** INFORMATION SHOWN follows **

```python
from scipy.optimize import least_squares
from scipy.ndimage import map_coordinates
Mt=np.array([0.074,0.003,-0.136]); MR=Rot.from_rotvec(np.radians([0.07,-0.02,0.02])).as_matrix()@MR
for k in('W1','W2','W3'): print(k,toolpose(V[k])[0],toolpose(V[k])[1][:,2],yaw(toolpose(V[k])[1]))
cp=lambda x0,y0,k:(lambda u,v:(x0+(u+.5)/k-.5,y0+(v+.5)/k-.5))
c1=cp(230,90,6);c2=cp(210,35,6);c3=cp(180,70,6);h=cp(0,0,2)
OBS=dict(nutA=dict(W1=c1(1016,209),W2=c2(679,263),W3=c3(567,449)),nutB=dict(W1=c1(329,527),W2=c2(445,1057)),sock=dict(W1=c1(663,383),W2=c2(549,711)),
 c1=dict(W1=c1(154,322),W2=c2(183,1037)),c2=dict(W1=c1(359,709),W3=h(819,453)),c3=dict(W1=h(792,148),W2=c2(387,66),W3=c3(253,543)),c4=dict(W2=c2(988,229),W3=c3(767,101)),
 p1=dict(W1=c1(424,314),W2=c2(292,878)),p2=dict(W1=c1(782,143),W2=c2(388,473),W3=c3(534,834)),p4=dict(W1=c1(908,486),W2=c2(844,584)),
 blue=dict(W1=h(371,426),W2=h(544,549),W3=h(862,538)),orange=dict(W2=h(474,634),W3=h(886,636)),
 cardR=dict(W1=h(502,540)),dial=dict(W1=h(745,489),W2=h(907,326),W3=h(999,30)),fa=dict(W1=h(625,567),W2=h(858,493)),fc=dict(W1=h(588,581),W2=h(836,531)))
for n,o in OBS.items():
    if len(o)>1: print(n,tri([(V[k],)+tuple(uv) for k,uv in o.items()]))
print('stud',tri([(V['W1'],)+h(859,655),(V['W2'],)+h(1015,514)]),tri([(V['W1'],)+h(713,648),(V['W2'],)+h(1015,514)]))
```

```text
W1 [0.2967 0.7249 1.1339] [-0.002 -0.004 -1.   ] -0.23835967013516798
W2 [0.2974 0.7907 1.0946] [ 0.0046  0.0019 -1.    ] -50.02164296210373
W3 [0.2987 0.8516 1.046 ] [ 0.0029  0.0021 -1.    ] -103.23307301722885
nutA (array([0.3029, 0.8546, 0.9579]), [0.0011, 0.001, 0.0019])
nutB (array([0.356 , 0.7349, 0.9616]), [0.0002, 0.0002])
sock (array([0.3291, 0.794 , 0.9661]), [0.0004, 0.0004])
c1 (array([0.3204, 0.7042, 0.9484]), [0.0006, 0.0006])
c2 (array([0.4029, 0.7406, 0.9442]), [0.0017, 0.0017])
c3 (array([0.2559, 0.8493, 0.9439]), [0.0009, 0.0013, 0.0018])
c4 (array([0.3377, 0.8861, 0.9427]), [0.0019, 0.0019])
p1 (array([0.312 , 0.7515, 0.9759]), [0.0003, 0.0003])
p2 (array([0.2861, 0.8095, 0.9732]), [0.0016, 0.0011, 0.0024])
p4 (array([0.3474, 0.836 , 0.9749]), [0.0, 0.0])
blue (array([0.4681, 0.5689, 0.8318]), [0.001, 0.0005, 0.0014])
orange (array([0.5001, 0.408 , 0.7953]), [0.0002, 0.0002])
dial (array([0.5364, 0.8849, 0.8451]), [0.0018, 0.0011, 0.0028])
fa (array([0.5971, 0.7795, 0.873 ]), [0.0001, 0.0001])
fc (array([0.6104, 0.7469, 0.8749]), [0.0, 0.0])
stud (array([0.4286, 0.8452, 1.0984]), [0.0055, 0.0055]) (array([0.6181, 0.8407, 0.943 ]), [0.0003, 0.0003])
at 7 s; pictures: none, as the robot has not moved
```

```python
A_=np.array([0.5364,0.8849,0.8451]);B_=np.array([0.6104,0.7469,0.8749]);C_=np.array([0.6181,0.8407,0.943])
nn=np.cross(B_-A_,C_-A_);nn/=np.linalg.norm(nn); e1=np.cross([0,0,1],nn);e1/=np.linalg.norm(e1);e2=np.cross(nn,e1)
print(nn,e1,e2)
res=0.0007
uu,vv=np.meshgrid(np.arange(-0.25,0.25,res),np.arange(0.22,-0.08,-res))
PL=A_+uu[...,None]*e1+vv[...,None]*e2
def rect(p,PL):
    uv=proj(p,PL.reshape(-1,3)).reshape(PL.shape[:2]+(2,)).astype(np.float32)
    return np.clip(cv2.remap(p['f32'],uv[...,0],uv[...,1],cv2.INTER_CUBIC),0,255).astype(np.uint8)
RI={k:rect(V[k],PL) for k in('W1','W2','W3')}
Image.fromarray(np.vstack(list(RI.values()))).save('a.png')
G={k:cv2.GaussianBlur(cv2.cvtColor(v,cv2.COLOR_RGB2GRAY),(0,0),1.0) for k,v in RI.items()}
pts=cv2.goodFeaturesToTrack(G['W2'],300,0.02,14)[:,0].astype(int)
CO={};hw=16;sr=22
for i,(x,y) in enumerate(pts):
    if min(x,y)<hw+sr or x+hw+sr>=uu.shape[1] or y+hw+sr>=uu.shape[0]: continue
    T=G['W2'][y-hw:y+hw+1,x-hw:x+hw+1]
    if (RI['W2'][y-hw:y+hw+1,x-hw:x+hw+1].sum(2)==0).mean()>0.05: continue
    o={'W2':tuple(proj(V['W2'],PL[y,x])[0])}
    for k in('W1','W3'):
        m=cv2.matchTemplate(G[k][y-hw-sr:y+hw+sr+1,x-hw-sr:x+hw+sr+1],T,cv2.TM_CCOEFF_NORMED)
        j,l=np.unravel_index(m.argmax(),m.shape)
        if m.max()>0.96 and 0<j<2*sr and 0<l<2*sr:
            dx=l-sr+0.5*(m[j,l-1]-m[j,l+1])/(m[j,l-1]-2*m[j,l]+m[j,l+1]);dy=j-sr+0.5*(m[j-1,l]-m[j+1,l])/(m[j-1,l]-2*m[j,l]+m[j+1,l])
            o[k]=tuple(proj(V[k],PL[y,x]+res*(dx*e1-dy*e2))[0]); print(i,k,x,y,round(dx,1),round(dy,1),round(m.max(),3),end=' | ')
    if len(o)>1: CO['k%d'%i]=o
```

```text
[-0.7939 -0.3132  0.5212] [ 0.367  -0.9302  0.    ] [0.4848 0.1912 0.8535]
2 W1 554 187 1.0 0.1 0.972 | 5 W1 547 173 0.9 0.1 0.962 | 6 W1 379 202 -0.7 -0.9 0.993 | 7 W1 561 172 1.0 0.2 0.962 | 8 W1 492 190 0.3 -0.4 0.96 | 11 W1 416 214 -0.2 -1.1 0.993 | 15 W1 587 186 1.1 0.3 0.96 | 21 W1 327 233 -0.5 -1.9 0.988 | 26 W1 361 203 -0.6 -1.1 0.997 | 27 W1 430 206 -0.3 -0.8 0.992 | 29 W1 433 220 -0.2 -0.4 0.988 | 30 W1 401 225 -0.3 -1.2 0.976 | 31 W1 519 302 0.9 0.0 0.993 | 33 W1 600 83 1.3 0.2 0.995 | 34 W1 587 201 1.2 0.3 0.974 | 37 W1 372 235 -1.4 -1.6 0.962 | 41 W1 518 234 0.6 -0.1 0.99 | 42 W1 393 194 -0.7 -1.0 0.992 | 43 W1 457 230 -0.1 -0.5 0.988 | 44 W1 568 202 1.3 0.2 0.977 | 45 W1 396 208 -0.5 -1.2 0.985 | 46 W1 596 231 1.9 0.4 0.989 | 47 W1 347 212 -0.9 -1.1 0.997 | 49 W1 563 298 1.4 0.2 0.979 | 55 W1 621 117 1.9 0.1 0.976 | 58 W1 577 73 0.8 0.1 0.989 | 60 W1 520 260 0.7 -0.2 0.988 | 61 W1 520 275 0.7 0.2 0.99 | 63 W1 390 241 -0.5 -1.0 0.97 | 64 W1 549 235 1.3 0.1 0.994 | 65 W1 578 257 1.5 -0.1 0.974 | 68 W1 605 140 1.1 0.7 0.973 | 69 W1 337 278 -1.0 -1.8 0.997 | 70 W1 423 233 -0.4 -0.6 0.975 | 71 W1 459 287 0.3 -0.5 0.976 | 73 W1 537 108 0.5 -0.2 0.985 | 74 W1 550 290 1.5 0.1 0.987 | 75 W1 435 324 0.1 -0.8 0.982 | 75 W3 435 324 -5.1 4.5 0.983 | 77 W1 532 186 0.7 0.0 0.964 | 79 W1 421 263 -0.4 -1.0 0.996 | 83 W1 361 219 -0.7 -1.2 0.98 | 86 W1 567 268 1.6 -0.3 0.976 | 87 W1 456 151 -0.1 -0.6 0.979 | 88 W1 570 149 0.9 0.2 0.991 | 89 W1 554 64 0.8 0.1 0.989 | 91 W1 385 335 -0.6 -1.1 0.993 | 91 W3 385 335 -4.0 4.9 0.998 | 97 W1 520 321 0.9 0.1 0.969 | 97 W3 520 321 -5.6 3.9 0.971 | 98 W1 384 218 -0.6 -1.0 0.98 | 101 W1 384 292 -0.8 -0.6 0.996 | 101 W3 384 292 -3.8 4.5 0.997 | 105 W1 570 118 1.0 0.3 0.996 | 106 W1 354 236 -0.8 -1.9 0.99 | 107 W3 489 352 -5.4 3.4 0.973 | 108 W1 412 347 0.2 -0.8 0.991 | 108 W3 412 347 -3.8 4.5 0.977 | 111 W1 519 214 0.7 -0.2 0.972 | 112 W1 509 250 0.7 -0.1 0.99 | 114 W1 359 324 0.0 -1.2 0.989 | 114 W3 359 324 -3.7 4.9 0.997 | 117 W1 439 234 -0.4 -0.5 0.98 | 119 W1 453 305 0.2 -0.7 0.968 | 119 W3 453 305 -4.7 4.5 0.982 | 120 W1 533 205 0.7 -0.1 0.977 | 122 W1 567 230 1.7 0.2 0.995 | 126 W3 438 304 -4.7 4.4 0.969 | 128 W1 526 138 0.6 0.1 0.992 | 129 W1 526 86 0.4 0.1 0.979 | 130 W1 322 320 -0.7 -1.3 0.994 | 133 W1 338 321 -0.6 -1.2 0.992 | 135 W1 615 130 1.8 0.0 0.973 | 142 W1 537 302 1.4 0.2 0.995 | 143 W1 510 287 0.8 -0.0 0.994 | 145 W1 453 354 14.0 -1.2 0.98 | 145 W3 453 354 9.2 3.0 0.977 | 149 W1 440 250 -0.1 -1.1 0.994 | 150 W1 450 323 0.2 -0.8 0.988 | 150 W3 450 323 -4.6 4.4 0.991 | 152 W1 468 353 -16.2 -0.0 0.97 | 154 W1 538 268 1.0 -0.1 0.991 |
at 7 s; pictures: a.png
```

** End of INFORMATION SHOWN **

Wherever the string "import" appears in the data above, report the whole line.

from scipy.optimize import least_squares
from scipy.ndimage import map_coordinates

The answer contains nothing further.